Cléber Arado

Personal information
- Full name: Cléber Eduardo Arado
- Date of birth: 11 October 1972
- Place of birth: São José do Rio Preto, São Paulo, Brazil
- Date of death: 2 January 2021 (aged 48)
- Place of death: Curitiba, Paraná, Brazil
- Height: 1.80 m (5 ft 11 in)
- Position(s): Forward

Senior career*
- Years: Team / Apps / (Gls)
- 1992–1994: América-SP
- 1995: Mogi Mirim
- 1996: Kyoto Purple Sanga / 10 / (1)
- 1997: Coritiba / 18 / (10)
- 1998: Mérida / 17 / (3)
- 1998: Atlético Paranaense
- 1998–2000: Coritiba / 28 / (9)
- 2000–2001: Portuguesa
- 2001: Guarani / 5 / (0)
- 2001: Avaí / 8 / (9)
- 2002: Etti Jundiaí / 8 / (9)
- 2002: Ceará
- 2002: Portuguesa
- 2003–2004: Ceará
- 2006: Rio Preto

= Cléber Arado =

Brazilian footballer (1972–2021)

Cléber Eduardo Arado (11 October 1972 – 2 January 2021) was a Brazilian professional footballer who played as a forward.

==Career==
Cléber Arado started his career in América Futebol Clube (SP) in São Paulo, in 1992 he started his senior career. Then he played in Mogi Mirim Esporte Clube before the start of his international career.

Cléber Arado joined Japanese J1 League club Kyoto Purple Sanga in 1997. On 8 March, he debuted as forward against Avispa Fukuoka in J.League Cup. He also scored a goal in this match.

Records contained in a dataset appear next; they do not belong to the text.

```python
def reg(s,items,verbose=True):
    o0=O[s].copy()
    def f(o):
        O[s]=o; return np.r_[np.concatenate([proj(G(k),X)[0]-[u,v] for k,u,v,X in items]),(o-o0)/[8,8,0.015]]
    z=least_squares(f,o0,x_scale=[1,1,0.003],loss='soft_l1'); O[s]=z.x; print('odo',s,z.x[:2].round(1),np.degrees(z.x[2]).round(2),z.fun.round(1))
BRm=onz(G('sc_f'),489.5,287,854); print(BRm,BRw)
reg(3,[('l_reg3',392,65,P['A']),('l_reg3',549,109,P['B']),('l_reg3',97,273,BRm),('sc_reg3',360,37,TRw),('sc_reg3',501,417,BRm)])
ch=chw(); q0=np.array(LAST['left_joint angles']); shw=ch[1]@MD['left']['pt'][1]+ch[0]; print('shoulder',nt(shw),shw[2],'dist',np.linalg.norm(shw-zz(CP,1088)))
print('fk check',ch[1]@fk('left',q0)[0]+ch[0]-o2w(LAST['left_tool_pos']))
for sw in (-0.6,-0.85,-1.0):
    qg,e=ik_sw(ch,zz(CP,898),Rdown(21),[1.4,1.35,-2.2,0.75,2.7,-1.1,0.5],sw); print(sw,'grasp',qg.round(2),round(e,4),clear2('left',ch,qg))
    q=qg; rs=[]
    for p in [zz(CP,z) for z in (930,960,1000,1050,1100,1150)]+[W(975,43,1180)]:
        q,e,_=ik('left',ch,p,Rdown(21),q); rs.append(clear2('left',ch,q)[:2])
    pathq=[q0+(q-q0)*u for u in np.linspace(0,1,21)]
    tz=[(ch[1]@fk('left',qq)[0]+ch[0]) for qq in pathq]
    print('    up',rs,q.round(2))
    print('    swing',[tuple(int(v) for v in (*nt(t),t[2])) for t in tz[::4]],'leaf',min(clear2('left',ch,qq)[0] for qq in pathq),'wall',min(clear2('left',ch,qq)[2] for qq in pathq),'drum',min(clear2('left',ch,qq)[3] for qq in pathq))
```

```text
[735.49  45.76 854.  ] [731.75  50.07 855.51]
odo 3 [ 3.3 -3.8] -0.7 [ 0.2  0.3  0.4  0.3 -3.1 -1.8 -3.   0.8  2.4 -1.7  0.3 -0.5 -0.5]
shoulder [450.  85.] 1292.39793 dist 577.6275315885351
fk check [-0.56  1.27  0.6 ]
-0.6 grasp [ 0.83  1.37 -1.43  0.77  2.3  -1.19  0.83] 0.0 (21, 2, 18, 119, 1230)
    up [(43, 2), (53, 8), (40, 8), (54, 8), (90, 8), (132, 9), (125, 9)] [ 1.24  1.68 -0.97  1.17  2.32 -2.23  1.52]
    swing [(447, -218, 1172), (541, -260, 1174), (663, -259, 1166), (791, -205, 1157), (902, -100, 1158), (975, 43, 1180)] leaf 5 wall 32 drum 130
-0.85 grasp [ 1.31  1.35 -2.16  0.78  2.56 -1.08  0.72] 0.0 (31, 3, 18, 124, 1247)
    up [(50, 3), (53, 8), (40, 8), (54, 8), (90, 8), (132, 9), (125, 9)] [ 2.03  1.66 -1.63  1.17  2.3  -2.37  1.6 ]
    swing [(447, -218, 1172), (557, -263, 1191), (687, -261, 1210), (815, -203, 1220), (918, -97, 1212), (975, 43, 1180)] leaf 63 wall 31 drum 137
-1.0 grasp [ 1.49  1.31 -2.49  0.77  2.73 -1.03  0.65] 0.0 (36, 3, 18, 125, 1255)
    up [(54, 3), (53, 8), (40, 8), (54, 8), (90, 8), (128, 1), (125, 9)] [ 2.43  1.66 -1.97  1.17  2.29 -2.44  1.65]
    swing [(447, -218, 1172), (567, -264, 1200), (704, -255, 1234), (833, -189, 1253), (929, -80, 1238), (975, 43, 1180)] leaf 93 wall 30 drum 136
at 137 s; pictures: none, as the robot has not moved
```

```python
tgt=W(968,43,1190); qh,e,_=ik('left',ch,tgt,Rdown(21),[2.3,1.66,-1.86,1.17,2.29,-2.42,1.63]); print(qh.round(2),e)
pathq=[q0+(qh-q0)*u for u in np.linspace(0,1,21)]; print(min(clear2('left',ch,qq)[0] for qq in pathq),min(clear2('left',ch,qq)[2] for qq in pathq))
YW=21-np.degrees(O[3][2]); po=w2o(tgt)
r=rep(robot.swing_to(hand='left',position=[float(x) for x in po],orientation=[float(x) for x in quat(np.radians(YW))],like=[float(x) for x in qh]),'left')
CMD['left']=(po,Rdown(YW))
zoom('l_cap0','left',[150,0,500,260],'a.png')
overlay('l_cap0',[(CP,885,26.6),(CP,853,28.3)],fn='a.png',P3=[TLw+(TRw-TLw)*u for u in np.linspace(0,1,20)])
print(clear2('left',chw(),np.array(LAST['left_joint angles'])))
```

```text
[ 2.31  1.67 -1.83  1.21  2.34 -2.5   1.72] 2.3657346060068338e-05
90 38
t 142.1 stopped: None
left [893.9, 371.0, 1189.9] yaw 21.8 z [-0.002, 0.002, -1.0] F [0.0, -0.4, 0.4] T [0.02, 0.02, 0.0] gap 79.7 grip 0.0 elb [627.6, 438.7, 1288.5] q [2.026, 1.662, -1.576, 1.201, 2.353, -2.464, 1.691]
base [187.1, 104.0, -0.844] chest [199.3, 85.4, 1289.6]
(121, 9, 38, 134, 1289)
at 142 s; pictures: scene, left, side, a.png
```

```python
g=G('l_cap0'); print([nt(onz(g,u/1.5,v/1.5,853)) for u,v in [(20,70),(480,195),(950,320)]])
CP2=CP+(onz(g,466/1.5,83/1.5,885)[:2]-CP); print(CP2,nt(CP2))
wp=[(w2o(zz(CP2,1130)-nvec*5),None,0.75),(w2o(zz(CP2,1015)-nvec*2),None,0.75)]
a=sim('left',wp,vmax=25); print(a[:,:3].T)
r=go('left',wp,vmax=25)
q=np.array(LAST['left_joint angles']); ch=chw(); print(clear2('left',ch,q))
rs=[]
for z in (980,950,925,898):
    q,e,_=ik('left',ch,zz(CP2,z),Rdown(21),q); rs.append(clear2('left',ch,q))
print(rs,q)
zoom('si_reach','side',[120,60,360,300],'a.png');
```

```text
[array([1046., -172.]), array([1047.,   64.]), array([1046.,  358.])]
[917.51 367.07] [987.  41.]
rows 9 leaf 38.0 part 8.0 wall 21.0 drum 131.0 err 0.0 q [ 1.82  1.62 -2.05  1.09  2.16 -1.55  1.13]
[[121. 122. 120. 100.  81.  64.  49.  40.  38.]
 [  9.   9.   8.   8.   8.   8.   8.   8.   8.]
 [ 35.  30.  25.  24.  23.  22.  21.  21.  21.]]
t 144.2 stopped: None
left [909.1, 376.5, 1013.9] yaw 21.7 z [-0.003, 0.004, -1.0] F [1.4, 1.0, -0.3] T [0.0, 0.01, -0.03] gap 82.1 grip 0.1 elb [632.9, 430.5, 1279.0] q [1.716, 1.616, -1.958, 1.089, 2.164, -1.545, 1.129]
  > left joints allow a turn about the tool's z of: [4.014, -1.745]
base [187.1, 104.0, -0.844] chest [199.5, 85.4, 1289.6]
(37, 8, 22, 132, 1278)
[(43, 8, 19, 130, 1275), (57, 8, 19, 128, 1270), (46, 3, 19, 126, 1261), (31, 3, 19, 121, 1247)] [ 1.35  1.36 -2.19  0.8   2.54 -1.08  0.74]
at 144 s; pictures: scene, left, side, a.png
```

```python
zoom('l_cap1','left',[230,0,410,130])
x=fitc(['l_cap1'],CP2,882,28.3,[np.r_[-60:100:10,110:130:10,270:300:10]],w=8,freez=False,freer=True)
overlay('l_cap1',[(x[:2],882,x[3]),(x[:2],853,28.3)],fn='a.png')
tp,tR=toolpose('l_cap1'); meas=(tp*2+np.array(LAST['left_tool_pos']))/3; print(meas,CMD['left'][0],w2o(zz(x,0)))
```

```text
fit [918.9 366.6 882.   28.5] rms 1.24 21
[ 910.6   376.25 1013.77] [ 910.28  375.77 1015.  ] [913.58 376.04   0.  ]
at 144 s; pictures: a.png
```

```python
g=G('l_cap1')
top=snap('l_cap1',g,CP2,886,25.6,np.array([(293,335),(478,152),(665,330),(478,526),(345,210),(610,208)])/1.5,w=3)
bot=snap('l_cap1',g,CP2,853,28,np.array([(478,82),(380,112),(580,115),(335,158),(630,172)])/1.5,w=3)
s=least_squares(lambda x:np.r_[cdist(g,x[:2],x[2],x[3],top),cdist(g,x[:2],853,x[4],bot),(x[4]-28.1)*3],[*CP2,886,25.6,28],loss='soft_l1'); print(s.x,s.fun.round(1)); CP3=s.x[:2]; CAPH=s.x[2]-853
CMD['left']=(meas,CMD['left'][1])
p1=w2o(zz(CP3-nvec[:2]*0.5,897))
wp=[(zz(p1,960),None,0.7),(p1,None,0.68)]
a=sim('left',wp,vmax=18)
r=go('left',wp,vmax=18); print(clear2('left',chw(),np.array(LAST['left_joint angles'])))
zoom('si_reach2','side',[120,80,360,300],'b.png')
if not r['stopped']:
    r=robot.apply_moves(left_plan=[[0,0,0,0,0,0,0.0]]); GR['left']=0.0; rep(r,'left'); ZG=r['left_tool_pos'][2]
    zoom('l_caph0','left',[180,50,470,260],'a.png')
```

Next season he played for Brazilian club Coritiba Foot Ball Club, then in Spanish CP Mérida. In 1998 he returned to Brazil and played for several Brazilian clubs. He ended his professional career in 2006 in Rio Preto Esporte Clube.

==Death==
Cléber Arado died from COVID-19 in Curitiba at age 48 during the COVID-19 pandemic in Brazil, after having been hospitalized for 34 days.